Se rendiamo δαιμόνιος con «demonico» (dämonisch), effettivamente non ci stacchiamo dalla parola e in apparenza non traduciamo affatto, ma in verità stiamo «traducendo» demoni-maligninella misura in cui «traduciamo» il δαιμόνιον greco in una rappresentazione indeterminata e confusa del «demonico».
Per noi i «demoni» sono gli «spiriti maligni», in termini cristiani «il diavolo» e i suoi soci. «Demonia» sta allora per «diavoleria», nel qual caso o, in termini cristiani, si crede al diavolo e lo si ammette, oppure, nel senso sbiadito di una moralità illuminata, si intende il «diabolico» come quel «male» che si scontra con i princìpi di un buon cittadino.
Con questa concezione del «demonico» non coglieremo mai l’essenza e la portata essenziale del δαιμόνιον greco. E dunque se vogliamo tentare di avvicinarci all’ambito essenziale del «demonico» esperito in modo greco, dobbiamo impegnarci in una meditazione […].

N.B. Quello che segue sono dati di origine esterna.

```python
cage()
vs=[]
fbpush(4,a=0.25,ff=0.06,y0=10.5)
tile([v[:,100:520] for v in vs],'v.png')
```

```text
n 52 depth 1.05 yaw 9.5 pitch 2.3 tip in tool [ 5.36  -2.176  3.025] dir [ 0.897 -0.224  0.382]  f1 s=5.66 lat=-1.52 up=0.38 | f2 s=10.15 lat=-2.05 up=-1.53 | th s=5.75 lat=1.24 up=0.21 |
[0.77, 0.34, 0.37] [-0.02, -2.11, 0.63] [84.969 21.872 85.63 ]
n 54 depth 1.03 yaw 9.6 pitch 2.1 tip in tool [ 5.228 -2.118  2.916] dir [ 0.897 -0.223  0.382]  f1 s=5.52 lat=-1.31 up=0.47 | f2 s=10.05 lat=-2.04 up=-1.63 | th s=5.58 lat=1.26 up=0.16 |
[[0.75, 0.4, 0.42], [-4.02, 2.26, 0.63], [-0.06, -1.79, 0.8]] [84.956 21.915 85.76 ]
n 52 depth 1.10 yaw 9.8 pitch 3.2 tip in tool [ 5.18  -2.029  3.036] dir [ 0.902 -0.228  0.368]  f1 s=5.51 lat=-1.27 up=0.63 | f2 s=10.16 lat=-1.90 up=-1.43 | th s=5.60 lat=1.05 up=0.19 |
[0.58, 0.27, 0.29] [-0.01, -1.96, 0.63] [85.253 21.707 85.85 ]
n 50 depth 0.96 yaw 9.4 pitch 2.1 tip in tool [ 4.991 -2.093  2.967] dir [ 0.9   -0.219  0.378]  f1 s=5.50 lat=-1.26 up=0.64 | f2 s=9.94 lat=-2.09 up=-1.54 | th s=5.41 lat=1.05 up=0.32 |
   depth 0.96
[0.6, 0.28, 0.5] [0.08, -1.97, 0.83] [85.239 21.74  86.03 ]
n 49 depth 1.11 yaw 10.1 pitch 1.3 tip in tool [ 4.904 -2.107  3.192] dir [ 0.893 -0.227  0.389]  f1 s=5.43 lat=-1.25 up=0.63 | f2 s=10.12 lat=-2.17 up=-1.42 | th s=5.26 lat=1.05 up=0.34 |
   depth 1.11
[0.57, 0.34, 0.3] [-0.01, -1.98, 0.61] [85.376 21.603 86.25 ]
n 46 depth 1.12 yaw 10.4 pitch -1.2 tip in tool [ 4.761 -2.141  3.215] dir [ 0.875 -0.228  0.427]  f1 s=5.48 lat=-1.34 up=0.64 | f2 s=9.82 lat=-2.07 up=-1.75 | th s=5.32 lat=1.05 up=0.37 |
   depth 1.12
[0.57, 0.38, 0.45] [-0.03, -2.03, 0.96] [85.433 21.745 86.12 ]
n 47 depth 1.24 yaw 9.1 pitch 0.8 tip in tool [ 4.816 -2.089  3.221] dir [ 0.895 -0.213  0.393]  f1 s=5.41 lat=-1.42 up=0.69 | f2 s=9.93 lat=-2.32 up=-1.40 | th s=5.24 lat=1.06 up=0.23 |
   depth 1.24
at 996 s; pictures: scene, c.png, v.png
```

Aristotele, allievo di Platone, rammenta una volta nell’Etica Nicomachea la concezione fondamentale che, nella grecità, determina sempre l’idea che ci si fa circa l’essenza dei pensatori: καί περιττά μέν καί θαυμαστά καί χαλεπά καί δαιμόνια εἰδέναι αὐτούς φάσιν, ἄχρηστα δ’, ὄτι οὐ τά ἀνθρώμινα ἀγαθά ζητοῦσιν (VI, 7, 1141b 6 ss.): «Si dice che (i pensatori) sanno sì ciò che è eccezionale, meraviglioso e difficile, dunque in genere demonico, ma anche che queste cose sono cose inutilizzabili, poiché essi non cercano ciò che secondo l’opinione umana appare immediatamente buono e utile per l’uomo».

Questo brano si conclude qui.